I realised it's good to have a daughter and that she is a good source of data (I interviewed her at Xmas).
Next Bryan A....
6 comments:
This sounds like really interesting data. The interview Liz and I did with Carie Windham at Educause suggested that the "net gen" stuff was pretty comparable globally - I, like you, would be interested to know if this is the same in schools. Your point about focus on technical competency only is why I like information fluency as a core skill focus(nexus info literacy, IT literacy and critical thinking) - UCF big in this area - my only caveat would be that there are still a lot of digital interaction skills to develop that are not about information per se - any thoughts there about digital interactivity?

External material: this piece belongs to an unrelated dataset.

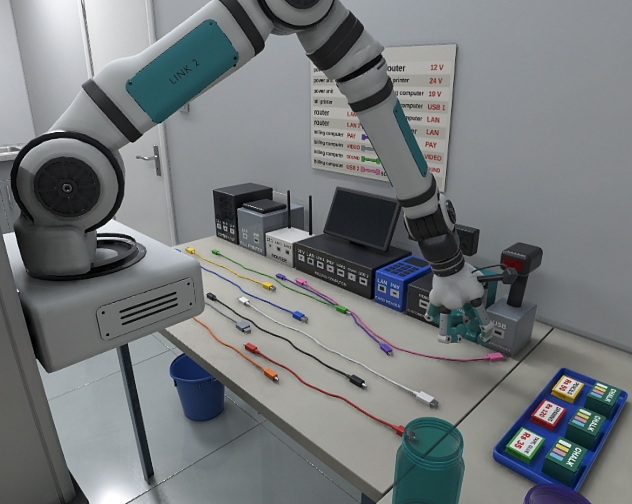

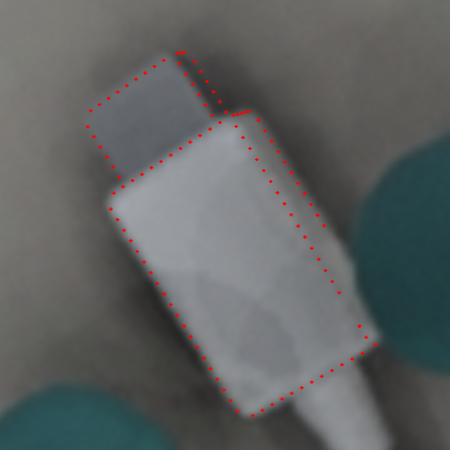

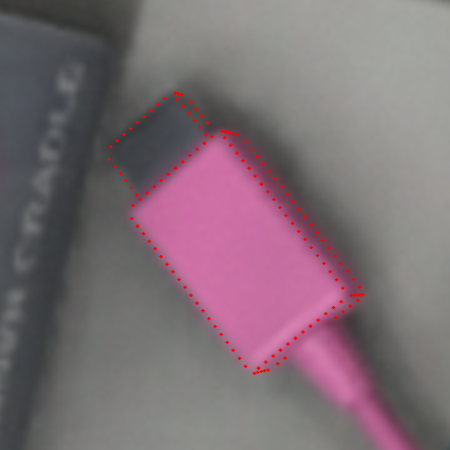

btw - came across "Perceptive Pixel" on Bryan's blog - is there anything about it there? - http://fastcompany.com/video/general/perceptivepixel.html
this was a keynote, so we were both there - I can add a few things to Andrew's comprehensive summary:
Kids in US Schools mostly use the web for research, but also for keyboarding (ie learning how to type) - they think university will be totally different with savvy lecturers pushing at the limits.
40% of kids use IM to talk to mates about school projects (oh yeah, I believe this one)

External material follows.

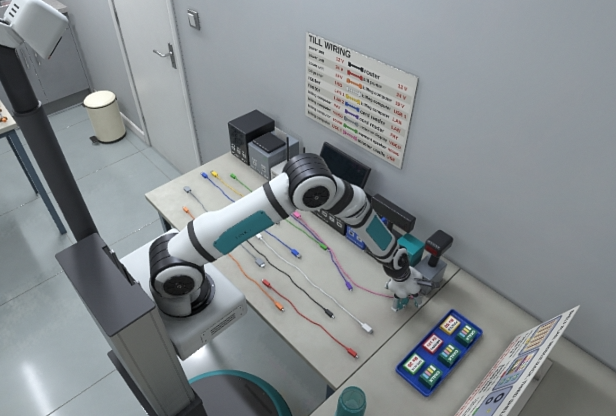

Kids favourite communications tool? NOT email, not IM, not texting, but plain old normal talking on the phone (with the parents paying the bill I reflected)
9 year olds - 22% of them have online friends that they have never met
I've been chasing some of the links in my RSS feeds and found a report entitled "Their Space: Education for a digital generation" that was recently published by Demos (www.demos.co.uk), who I'd never heard of before. I have yet to read the report, but it seems to fit with the subject of this post. The report is available from: http://www.demos.co.uk/publications/theirspace or, my desk! where I managed to do some clever print stuff with Acrobat and save some paper! And last week I saved some petrol (well, diesel) by leaving my car at home and getting the train in for a couple of days. George Dubya Bush will be pleased!
PS Lizzo, I've seen the story you've posted, and so has Helen. We need to talk about CI and CDT sharing things like this better
...and, I've just been reading Jason Bradbury's blog (he's the geezer on the Gadget Show on channel 5). Read the middle paragraph, next to the photo.... very scary. Link: http://www.jasonbradbury.com/jason_bradbury/2007/01/my_personal_dir.html
I'm not surprised about phoning in a way. However, parents don't pay a bill in the US, as you do here. Phoning people in the same city is 100% free if you have a landline (or at least included in the monthly subscription fee, as its not really free). I would imagine this could be a place where it is different in the UK, as cost is more likely to come into effect (as less phones have the call as much as you want plans).